Inspiration

We were inspired by the "War Room" scenes in sci-fi movies like The Expanse and Interstellar—interfaces that make complex planetary data feel intuitive and actionable. We realized that while NASA provides incredible open data (EONET, APOD), it's often presented as dry text or static maps. We wanted to build a "Planetary Operating System" that not only visualizes the current state of Earth but uses Generative AI to help us understand the future consequences of climate change in a visceral, data-driven way.

What it does

EcoMind is a real-time 3D dashboard that:

Visualizes Live Hazards: Pulls real-time wildfire, storm, and ice melt data from NASA's EONET API onto an interactive 3D globe. Analyzes Threats: Uses Gemini 3 (Flash Model) to instantly generate tactical situation reports for any event, turning raw coordinates into actionable intel. Simulates Futures: Allows users to run "What If" scenarios (e.g., "Sea Level Rise +2M"). The system uses Gemini's reasoning capabilities to generate a scientifically grounded 5-Year Impact Timeline (2027-2031), predicting infrastructure collapse and economic fallout for specific cities like NYC, Tokyo, and London. Monitors Space: Tracks key space assets (ISS, Launch Centers) to provide a complete orbital perspective.

How we built it

Frontend: Built with Next.js 14, TypeScript, and Tailwind CSS for the "Glassmorphism" command center aesthetic. We used react-globe.gl for the high-performance 3D Earth visualization. Backend: A Python FastAPI server that acts as the reasoning engine. AI Core: We integrated Google's Gemini 3 Flash Preview model via the google-generativeai SDK. This handles the complex reasoning required to simulate 5-year economic and environmental forecasts in milliseconds. Data: Integrated NASA EONET (Earth Observatory Natural Event Tracker) and NASA APOD APIs for real-time data ingestion. Deployment: The entire stack (Frontend + Python Serverless Backend) is deployed on Vercel.

Challenges we ran into

3D Globe Performance: Rendering hundreds of dynamic points (satellites, fires, storms) on a 3D globe without crashing the browser was tough. We optimized it by only rendering active layers and using lightweight geometries. API Rate Limits: During testing, we frequently hit the Gemini API rate limits (429 Errors). We solved this by implementing a robust "Simulation Fallback Protocol" in Python, if the API is busy, the system gracefully switches to a cached simulation mode so the user experience (and the demo!) is never interrupted. Serverless Python: Deploying a Python backend alongside a Next.js frontend on Vercel was tricky. We had to restructure our API into a serverless-compatible format (api/index.py) and configure vercel.json rewrites to make it work seamlessly.
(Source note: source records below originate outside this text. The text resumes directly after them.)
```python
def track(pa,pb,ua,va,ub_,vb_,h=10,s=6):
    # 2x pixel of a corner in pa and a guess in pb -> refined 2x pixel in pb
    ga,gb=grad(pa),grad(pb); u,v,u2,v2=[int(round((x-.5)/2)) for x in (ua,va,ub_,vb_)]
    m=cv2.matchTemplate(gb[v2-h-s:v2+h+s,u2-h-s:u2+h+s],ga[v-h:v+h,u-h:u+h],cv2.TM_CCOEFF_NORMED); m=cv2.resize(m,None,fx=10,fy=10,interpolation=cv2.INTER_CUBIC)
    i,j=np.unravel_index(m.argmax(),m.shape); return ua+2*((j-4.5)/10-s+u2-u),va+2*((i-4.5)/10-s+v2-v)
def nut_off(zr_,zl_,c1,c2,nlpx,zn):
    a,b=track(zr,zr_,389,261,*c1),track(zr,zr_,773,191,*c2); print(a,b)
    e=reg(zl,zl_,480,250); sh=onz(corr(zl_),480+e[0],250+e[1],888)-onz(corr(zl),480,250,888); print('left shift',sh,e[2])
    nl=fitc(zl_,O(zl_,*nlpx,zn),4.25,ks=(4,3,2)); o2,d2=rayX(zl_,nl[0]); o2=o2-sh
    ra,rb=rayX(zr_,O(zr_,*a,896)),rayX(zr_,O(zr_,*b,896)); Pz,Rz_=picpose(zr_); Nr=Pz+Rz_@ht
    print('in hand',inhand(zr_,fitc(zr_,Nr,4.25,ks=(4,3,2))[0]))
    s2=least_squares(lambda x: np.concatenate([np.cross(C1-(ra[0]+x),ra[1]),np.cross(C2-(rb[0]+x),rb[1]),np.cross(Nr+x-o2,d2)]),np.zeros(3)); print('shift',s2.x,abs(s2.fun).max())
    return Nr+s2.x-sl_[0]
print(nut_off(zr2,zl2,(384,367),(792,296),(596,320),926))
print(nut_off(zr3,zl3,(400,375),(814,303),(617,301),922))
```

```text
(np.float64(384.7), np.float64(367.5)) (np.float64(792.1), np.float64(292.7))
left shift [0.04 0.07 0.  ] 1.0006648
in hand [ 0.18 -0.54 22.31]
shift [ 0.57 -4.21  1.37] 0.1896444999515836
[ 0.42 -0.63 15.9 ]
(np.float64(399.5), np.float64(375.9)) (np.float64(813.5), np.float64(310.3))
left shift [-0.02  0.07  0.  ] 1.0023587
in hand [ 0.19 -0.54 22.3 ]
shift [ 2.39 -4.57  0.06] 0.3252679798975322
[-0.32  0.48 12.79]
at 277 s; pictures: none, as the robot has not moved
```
Accomplishments that we're proud of

The "5-Year Forecast": We're incredibly proud of the Simulation Mode. Seeing the AI instantly reason through a timeline from 2027 to 2031, predicting specific infrastructure failures for different cities—feels like magic. The Aesthetic: We achieved a cinema-quality "Sci-Fi HUD" look using pure CSS and Tailwind, without relying on heavy UI libraries. Resilience: The system is solid. It handles API failures, hydration errors, and data voids gracefully, ensuring the "Command Center" never goes dark.

What we learned

Gemini is a Reasoner, not just a Chatbot: We learned to use Gemini 3 not just for text, but as a logic engine to simulate complex causal chains (e.g., "If sea level rises 2m in Miami -> Aquifers contaminate -> Chaos"). Data Visualization Matters: Raw data is overwhelming. Presenting it on a 3D globe with clear, color-coded markers makes global scale instantly understandable.

What's next for EcoMind

Real-Time Satellite Telemetry: Integrating live position data for thousands of active satellites (Starlink, etc.). AR Command Mode: Porting the interface to Apple Vision Pro / Quest for a "Minority Report" style holographic experience. Local Government Integration: Allowing local municipalities to upload their own data layers to run custom AI simulations for disaster preparedness.